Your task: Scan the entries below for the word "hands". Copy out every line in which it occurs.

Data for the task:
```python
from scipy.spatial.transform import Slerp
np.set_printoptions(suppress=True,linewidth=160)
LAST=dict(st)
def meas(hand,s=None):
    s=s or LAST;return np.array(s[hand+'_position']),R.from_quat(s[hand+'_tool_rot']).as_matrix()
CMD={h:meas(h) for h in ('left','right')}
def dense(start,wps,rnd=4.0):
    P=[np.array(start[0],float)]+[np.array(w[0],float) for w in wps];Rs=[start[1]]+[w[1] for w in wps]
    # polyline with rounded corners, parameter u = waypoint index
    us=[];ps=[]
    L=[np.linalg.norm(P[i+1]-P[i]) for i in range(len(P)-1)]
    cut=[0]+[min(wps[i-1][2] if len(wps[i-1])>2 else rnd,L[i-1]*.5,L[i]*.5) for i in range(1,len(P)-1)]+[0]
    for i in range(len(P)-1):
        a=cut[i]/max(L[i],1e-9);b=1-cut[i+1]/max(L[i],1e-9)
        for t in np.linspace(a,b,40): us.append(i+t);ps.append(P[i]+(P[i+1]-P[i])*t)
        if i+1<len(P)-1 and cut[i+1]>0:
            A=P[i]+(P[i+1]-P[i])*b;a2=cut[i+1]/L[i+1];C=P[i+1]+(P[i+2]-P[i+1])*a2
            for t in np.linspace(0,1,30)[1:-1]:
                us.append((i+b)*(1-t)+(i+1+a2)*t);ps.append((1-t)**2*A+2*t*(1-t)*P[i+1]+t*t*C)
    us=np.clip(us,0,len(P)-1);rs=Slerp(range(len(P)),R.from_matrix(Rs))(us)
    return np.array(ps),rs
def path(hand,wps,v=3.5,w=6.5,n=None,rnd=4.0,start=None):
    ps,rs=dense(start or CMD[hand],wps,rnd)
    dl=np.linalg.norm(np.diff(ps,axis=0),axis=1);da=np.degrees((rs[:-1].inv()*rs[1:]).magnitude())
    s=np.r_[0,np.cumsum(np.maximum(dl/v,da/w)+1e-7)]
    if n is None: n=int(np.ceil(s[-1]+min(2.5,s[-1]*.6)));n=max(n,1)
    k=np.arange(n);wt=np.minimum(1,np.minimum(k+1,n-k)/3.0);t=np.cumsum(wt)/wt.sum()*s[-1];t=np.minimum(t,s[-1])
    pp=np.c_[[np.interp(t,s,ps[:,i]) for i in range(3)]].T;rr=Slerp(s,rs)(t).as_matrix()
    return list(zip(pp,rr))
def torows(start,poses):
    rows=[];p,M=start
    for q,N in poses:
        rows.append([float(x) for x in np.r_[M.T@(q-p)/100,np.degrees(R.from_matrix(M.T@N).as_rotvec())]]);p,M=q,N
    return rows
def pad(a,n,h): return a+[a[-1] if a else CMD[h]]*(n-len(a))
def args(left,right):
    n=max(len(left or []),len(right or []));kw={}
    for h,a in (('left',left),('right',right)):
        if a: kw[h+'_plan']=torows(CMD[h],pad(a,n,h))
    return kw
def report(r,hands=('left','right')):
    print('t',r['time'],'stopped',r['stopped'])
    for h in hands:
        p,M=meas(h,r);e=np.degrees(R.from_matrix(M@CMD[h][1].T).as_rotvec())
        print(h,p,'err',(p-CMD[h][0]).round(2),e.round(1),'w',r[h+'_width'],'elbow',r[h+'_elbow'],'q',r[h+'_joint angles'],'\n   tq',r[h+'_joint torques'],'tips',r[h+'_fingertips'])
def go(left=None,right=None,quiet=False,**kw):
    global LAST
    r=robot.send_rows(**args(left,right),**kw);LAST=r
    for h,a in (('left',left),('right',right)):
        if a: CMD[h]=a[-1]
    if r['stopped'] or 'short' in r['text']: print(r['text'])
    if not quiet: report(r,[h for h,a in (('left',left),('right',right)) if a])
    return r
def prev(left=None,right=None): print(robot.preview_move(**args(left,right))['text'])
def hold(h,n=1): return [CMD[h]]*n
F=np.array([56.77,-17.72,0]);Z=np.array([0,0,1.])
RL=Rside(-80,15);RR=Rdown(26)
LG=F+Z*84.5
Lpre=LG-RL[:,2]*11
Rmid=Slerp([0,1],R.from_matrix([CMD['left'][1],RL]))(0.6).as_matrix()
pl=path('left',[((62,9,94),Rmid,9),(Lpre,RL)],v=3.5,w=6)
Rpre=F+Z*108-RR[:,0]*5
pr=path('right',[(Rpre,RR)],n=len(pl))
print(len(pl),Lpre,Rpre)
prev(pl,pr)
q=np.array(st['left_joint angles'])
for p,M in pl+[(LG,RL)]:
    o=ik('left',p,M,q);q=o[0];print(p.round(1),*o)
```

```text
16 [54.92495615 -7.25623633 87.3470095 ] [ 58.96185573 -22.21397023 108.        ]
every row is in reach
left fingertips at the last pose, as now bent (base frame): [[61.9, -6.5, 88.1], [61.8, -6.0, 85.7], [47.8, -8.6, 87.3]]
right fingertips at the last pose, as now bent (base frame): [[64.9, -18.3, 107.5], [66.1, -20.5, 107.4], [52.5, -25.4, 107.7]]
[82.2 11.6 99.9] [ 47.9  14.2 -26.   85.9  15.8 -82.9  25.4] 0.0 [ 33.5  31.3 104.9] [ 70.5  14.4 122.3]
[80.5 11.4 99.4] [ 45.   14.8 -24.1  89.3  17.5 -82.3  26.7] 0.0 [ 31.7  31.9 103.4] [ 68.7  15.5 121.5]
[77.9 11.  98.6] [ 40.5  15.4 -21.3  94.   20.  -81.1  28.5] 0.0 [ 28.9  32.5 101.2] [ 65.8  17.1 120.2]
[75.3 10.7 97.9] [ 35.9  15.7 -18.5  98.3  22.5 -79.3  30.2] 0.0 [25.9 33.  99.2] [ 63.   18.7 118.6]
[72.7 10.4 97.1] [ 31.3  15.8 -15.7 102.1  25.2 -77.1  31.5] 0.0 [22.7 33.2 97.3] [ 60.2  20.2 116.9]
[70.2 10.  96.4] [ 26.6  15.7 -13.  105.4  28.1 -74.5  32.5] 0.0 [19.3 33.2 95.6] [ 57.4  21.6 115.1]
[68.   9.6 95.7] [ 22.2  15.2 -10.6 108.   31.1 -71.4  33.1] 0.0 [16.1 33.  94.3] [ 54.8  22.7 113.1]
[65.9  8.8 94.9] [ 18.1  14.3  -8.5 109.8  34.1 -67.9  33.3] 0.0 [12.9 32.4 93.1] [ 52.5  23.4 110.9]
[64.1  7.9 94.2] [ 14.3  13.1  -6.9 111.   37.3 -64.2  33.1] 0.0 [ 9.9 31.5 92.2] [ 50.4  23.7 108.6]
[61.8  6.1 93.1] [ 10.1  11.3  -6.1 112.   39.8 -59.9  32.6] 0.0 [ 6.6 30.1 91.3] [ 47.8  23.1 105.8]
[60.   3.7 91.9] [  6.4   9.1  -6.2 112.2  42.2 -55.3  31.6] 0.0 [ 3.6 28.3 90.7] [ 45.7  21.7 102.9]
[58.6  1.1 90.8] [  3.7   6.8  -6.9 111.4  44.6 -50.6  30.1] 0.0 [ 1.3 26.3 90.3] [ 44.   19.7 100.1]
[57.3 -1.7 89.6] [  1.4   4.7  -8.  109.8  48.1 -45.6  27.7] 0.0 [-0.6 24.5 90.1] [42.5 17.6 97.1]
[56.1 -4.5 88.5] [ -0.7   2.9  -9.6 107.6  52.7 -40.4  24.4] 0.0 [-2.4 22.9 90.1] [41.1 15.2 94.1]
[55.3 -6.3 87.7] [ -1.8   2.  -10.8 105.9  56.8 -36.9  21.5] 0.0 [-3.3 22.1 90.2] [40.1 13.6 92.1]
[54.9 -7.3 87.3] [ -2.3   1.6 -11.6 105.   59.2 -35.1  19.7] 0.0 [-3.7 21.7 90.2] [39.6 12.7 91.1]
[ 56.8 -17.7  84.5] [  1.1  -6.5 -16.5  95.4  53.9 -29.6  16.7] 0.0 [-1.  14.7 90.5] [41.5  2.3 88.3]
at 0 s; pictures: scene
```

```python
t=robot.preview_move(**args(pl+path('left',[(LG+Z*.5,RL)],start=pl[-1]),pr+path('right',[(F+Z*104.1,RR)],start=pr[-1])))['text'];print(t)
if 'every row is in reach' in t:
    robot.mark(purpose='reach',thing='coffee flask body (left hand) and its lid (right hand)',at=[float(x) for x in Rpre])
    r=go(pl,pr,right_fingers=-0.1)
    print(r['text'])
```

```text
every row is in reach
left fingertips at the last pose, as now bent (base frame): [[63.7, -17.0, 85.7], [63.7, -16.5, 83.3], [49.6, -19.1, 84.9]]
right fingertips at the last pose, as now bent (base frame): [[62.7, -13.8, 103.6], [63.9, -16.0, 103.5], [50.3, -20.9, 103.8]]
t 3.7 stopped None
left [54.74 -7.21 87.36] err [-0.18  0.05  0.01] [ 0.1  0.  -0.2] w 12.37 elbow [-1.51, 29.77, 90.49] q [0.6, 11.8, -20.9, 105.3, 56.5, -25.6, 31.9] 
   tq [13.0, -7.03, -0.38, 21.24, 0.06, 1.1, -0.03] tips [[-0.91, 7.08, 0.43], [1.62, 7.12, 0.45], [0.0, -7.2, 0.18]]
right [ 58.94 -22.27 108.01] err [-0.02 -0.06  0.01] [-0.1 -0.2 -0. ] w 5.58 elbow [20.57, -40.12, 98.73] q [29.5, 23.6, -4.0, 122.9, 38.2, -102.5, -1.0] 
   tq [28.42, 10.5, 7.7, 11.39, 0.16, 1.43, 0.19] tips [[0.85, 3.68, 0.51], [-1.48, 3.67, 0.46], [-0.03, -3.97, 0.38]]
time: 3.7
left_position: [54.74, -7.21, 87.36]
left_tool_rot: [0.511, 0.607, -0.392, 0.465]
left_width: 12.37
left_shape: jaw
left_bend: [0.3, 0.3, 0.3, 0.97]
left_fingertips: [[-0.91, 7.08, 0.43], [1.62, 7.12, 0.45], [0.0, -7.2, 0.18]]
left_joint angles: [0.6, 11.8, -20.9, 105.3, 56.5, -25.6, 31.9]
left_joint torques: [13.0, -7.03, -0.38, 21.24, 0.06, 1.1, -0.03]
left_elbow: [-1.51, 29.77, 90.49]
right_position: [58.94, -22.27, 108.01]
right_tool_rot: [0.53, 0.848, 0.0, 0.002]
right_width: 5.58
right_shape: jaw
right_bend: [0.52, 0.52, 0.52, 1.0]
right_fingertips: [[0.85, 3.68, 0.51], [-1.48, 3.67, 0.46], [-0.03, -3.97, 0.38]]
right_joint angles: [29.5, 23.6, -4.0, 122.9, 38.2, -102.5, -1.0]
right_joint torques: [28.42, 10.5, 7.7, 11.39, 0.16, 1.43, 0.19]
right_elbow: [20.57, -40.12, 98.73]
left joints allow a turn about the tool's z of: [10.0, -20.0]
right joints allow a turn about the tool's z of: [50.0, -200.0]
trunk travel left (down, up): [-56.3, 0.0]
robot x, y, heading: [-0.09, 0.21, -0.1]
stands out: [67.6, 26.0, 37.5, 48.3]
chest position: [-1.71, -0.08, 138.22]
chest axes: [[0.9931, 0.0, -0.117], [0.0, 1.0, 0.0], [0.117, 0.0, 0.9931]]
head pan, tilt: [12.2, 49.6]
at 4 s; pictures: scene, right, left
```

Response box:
def report(r,hands=('left','right')):
    for h in hands:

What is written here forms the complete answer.